The largest decreases in enrollment were between April and August 2020, Dr. Smeltzer noted. However, in the last quarter of 2020 (October to December), the differences in enrollment were significantly smaller (P = .0160), despite a marked increase in global COVID-19 cases per month, he added.
The most common challenges faced by clinical trial sites during the pandemic were the following: There were fewer eligible patients (cited by 67% of respondents); compliance protocol was worse (61%); trials were suspended (60%); there was a lack of research staff (48%); and there were institutional closures (39%).
Regarding patient-related challenges, 67% of sites cited less willingness to visit the site. Other challenges included less ability to travel (cited by 60%), reduced access to the trial site (52%), quarantining because of exposure to COVID-19 (40%), and SARS-CoV-2 infection (26%).

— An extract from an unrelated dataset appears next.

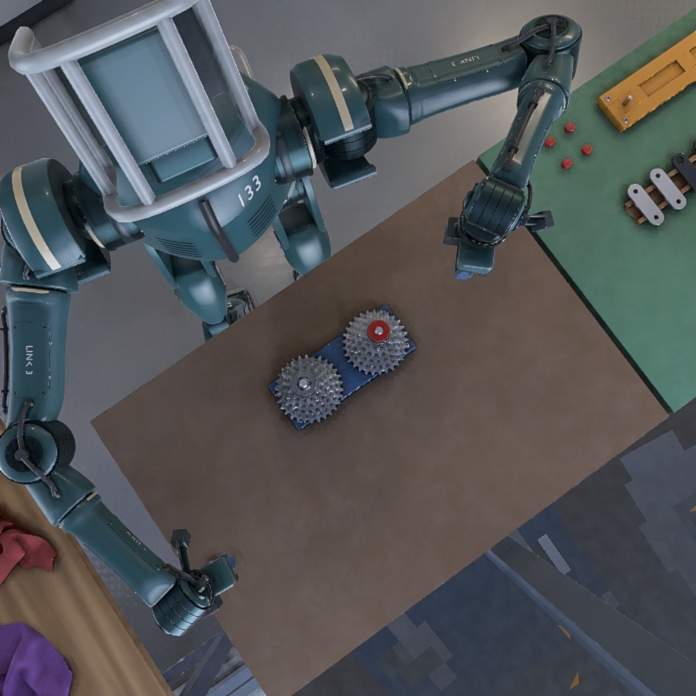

Concerns of patients included the following: Fear of SARS-CoV-2 infection, which was cited by 83%; travel restrictions (47%); securing transportation (38%); and access to the laboratory/radiology services (14%).
“Patient willingness to visit the site was a consistent barrier reported across Europe, the U.S., and Canada,” said Dr. Smeltzer, although the effect was smaller in North America, he added.

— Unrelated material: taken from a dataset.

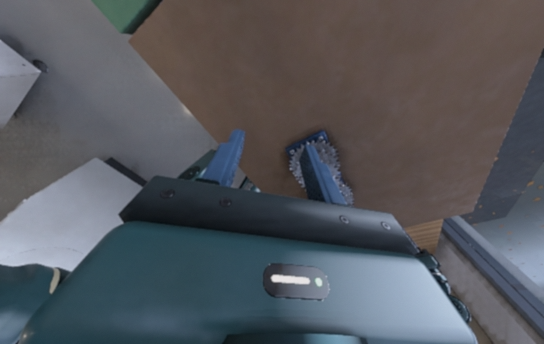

Regarding mitigation strategies that were employed during the pandemic to combat the challenges and concerns, the team found that the most common measure was the modification of monitoring requirements, used by 44% of sites.
This was followed by the use of telehealth visits (43% sites), the use of laboratories at non-study facilities ( 27%), and alterations to the number of required visits (25%).
Other mitigation strategies included use of mail-order medications, (24%), using radiology services at a non-study site (20%), and altering the trial schedules (19%).
The most effective mitigation strategies were felt to be those that allowed flexibility with respect to location. These measures included use of remote monitoring, remote diagnostics, telehealth visits, and modified symptom monitoring.
Effective strategies that increased flexibility in time were delayed visits, delayed assessments, and changes to the Institutional Review Board.
The study was funded by the IASLC, which received industry support to conduct the project. Dr. Smeltzer reported no relevant financial relationships. Dr. Garassino has relationships with AstraZeneca, BMS, Boehringer Ingelheim, Celgene, Daiichi Sankyo, Eli Lilly, Ignyta, Incyte, MedImmune, Mirati, MSD International, Novartis, Pfizer, Regeneron, Roche, Takeda, and Seattle Genetics.
A version of this article first appeared on Medscape.com.